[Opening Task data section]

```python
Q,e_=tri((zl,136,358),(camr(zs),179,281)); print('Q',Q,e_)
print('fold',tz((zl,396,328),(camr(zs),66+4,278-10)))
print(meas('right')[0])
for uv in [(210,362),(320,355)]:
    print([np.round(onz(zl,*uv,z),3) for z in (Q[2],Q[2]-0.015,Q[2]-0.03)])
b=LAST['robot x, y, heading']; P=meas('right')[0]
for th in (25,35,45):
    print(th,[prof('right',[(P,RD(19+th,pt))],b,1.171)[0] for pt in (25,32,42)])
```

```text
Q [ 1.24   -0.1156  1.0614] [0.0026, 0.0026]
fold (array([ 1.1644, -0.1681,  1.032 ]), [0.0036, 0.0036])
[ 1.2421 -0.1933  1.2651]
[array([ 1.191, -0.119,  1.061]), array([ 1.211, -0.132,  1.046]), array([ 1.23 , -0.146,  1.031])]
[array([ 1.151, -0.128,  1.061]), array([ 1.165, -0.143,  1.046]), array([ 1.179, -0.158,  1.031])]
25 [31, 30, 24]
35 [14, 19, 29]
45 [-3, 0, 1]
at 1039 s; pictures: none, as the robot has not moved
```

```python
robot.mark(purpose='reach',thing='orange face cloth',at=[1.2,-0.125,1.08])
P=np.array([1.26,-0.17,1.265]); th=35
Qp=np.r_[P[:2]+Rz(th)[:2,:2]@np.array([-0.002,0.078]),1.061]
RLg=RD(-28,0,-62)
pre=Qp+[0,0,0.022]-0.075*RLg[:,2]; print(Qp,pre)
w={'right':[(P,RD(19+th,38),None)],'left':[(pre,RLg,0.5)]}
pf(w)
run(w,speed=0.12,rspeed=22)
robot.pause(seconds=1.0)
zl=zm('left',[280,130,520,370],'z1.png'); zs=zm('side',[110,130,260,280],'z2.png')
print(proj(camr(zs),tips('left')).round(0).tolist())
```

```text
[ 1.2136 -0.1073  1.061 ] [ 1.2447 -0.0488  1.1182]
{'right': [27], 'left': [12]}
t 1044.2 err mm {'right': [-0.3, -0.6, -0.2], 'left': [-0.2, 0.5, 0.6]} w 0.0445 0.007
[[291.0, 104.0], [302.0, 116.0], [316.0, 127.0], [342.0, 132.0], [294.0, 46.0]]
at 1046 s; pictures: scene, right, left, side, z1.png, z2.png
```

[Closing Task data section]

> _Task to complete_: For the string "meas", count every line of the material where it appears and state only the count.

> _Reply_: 2